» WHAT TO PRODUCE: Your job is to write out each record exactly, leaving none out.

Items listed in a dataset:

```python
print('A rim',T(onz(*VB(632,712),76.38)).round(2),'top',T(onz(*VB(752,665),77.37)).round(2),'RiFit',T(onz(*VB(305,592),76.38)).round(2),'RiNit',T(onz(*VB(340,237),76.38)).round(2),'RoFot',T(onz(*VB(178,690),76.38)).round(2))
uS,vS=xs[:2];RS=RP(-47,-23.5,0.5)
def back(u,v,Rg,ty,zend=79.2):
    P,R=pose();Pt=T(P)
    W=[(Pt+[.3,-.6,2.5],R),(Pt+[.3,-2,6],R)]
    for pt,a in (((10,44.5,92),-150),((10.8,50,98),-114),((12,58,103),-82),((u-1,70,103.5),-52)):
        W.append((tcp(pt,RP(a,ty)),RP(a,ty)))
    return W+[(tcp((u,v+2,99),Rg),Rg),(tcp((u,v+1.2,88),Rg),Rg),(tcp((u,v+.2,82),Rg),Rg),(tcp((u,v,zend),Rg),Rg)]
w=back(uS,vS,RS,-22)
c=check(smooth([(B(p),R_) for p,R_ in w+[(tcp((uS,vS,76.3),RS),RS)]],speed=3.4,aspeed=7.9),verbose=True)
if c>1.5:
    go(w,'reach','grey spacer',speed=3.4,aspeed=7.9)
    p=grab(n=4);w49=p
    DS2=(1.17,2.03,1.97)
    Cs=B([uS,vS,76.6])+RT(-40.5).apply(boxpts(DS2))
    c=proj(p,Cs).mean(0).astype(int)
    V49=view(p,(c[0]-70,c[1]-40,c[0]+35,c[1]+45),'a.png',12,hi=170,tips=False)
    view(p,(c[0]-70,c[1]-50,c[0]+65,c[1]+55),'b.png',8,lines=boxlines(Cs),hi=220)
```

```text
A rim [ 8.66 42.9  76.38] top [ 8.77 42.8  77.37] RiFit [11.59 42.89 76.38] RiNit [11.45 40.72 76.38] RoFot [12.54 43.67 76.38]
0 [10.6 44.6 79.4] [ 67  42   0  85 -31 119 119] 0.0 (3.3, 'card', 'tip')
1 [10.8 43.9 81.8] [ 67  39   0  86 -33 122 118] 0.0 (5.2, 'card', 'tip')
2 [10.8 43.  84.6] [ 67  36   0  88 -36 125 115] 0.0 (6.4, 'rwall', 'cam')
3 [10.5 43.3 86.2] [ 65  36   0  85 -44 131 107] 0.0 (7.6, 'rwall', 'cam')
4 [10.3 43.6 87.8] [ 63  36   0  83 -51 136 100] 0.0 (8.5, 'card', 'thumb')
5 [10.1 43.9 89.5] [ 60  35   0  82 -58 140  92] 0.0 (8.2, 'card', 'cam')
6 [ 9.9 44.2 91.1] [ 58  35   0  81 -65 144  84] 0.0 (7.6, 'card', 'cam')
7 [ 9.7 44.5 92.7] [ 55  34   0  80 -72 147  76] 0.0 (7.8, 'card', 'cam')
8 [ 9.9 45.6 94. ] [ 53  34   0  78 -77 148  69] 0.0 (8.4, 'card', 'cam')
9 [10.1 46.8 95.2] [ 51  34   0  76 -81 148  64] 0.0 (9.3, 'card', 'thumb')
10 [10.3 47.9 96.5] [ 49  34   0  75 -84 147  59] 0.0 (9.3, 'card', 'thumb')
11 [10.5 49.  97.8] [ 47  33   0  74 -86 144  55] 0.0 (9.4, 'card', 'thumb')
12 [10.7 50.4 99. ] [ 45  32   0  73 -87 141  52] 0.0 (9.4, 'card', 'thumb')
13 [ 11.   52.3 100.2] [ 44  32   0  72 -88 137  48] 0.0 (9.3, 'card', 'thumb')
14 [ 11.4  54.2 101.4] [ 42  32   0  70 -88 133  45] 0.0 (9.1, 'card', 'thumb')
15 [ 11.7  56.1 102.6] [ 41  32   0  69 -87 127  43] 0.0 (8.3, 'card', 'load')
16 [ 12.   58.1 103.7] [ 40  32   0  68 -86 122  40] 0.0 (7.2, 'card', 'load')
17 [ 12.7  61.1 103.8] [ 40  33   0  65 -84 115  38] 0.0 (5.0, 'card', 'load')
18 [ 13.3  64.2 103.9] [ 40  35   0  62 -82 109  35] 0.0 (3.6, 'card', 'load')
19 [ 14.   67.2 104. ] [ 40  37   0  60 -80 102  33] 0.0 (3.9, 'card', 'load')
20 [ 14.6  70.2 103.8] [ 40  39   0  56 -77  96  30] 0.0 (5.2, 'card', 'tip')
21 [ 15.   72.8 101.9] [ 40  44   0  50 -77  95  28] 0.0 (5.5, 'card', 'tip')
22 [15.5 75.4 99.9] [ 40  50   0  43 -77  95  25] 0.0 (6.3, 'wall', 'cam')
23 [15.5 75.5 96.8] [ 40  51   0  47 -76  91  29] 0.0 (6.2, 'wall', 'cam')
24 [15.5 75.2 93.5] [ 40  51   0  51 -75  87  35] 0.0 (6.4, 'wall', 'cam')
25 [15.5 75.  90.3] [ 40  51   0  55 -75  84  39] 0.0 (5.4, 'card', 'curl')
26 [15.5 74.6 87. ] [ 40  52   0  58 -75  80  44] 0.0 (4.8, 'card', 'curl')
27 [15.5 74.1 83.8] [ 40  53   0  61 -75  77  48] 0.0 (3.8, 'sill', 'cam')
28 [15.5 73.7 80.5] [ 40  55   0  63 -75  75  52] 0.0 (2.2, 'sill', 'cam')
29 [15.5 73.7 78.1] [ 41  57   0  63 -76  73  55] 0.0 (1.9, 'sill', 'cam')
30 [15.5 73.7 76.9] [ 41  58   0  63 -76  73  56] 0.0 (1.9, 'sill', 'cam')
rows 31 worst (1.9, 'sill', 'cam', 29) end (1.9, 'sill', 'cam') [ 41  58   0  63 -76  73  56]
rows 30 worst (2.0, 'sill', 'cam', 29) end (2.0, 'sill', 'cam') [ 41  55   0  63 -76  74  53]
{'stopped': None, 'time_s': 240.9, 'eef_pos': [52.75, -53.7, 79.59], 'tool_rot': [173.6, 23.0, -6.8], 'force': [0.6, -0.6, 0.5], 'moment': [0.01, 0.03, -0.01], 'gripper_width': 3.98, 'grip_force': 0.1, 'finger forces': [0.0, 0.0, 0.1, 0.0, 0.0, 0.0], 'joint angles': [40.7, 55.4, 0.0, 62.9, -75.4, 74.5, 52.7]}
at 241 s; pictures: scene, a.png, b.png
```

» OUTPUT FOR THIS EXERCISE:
```python
print('A rim',T(onz(*VB(632,712),76.38)).round(2),'top',T(onz(*VB(752,665),77.37)).round(2),'RiFit',T(onz(*VB(305,592),76.38)).round(2),'RiNit',T(onz(*VB(340,237),76.38)).round(2),'RoFot',T(onz(*VB(178,690),76.38)).round(2))
uS,vS=xs[:2];RS=RP(-47,-23.5,0.5)
def back(u,v,Rg,ty,zend=79.2):
    P,R=pose();Pt=T(P)
    W=[(Pt+[.3,-.6,2.5],R),(Pt+[.3,-2,6],R)]
    for pt,a in (((10,44.5,92),-150),((10.8,50,98),-114),((12,58,103),-82),((u-1,70,103.5),-52)):
        W.append((tcp(pt,RP(a,ty)),RP(a,ty)))
    return W+[(tcp((u,v+2,99),Rg),Rg),(tcp((u,v+1.2,88),Rg),Rg),(tcp((u,v+.2,82),Rg),Rg),(tcp((u,v,zend),Rg),Rg)]
w=back(uS,vS,RS,-22)
c=check(smooth([(B(p),R_) for p,R_ in w+[(tcp((uS,vS,76.3),RS),RS)]],speed=3.4,aspeed=7.9),verbose=True)
if c>1.5:
    go(w,'reach','grey spacer',speed=3.4,aspeed=7.9)
    p=grab(n=4);w49=p
    DS2=(1.17,2.03,1.97)
    Cs=B([uS,vS,76.6])+RT(-40.5).apply(boxpts(DS2))
    c=proj(p,Cs).mean(0).astype(int)
    V49=view(p,(c[0]-70,c[1]-40,c[0]+35,c[1]+45),'a.png',12,hi=170,tips=False)
    view(p,(c[0]-70,c[1]-50,c[0]+65,c[1]+55),'b.png',8,lines=boxlines(Cs),hi=220)
```

```text
A rim [ 8.66 42.9  76.38] top [ 8.77 42.8  77.37] RiFit [11.59 42.89 76.38] RiNit [11.45 40.72 76.38] RoFot [12.54 43.67 76.38]
0 [10.6 44.6 79.4] [ 67  42   0  85 -31 119 119] 0.0 (3.3, 'card', 'tip')
1 [10.8 43.9 81.8] [ 67  39   0  86 -33 122 118] 0.0 (5.2, 'card', 'tip')
2 [10.8 43.  84.6] [ 67  36   0  88 -36 125 115] 0.0 (6.4, 'rwall', 'cam')
3 [10.5 43.3 86.2] [ 65  36   0  85 -44 131 107] 0.0 (7.6, 'rwall', 'cam')
4 [10.3 43.6 87.8] [ 63  36   0  83 -51 136 100] 0.0 (8.5, 'card', 'thumb')
5 [10.1 43.9 89.5] [ 60  35   0  82 -58 140  92] 0.0 (8.2, 'card', 'cam')
6 [ 9.9 44.2 91.1] [ 58  35   0  81 -65 144  84] 0.0 (7.6, 'card', 'cam')
7 [ 9.7 44.5 92.7] [ 55  34   0  80 -72 147  76] 0.0 (7.8, 'card', 'cam')
8 [ 9.9 45.6 94. ] [ 53  34   0  78 -77 148  69] 0.0 (8.4, 'card', 'cam')
9 [10.1 46.8 95.2] [ 51  34   0  76 -81 148  64] 0.0 (9.3, 'card', 'thumb')
10 [10.3 47.9 96.5] [ 49  34   0  75 -84 147  59] 0.0 (9.3, 'card', 'thumb')
11 [10.5 49.  97.8] [ 47  33   0  74 -86 144  55] 0.0 (9.4, 'card', 'thumb')
12 [10.7 50.4 99. ] [ 45  32   0  73 -87 141  52] 0.0 (9.4, 'card', 'thumb')
13 [ 11.   52.3 100.2] [ 44  32   0  72 -88 137  48] 0.0 (9.3, 'card', 'thumb')
14 [ 11.4  54.2 101.4] [ 42  32   0  70 -88 133  45] 0.0 (9.1, 'card', 'thumb')
15 [ 11.7  56.1 102.6] [ 41  32   0  69 -87 127  43] 0.0 (8.3, 'card', 'load')
16 [ 12.   58.1 103.7] [ 40  32   0  68 -86 122  40] 0.0 (7.2, 'card', 'load')
17 [ 12.7  61.1 103.8] [ 40  33   0  65 -84 115  38] 0.0 (5.0, 'card', 'load')
18 [ 13.3  64.2 103.9] [ 40  35   0  62 -82 109  35] 0.0 (3.6, 'card', 'load')
19 [ 14.   67.2 104. ] [ 40  37   0  60 -80 102  33] 0.0 (3.9, 'card', 'load')
20 [ 14.6  70.2 103.8] [ 40  39   0  56 -77  96  30] 0.0 (5.2, 'card', 'tip')
21 [ 15.   72.8 101.9] [ 40  44   0  50 -77  95  28] 0.0 (5.5, 'card', 'tip')
22 [15.5 75.4 99.9] [ 40  50   0  43 -77  95  25] 0.0 (6.3, 'wall', 'cam')
23 [15.5 75.5 96.8] [ 40  51   0  47 -76  91  29] 0.0 (6.2, 'wall', 'cam')
24 [15.5 75.2 93.5] [ 40  51   0  51 -75  87  35] 0.0 (6.4, 'wall', 'cam')
25 [15.5 75.  90.3] [ 40  51   0  55 -75  84  39] 0.0 (5.4, 'card', 'curl')
26 [15.5 74.6 87. ] [ 40  52   0  58 -75  80  44] 0.0 (4.8, 'card', 'curl')
27 [15.5 74.1 83.8] [ 40  53   0  61 -75  77  48] 0.0 (3.8, 'sill', 'cam')
28 [15.5 73.7 80.5] [ 40  55   0  63 -75  75  52] 0.0 (2.2, 'sill', 'cam')
29 [15.5 73.7 78.1] [ 41  57   0  63 -76  73  55] 0.0 (1.9, 'sill', 'cam')
30 [15.5 73.7 76.9] [ 41  58   0  63 -76  73  56] 0.0 (1.9, 'sill', 'cam')
rows 31 worst (1.9, 'sill', 'cam', 29) end (1.9, 'sill', 'cam') [ 41  58   0  63 -76  73  56]
rows 30 worst (2.0, 'sill', 'cam', 29) end (2.0, 'sill', 'cam') [ 41  55   0  63 -76  74  53]
{'stopped': None, 'time_s': 240.9, 'eef_pos': [52.75, -53.7, 79.59], 'tool_rot': [173.6, 23.0, -6.8], 'force': [0.6, -0.6, 0.5], 'moment': [0.01, 0.03, -0.01], 'gripper_width': 3.98, 'grip_force': 0.1, 'finger forces': [0.0, 0.0, 0.1, 0.0, 0.0, 0.0], 'joint angles': [40.7, 55.4, 0.0, 62.9, -75.4, 74.5, 52.7]}
at 241 s; pictures: scene, a.png, b.png
```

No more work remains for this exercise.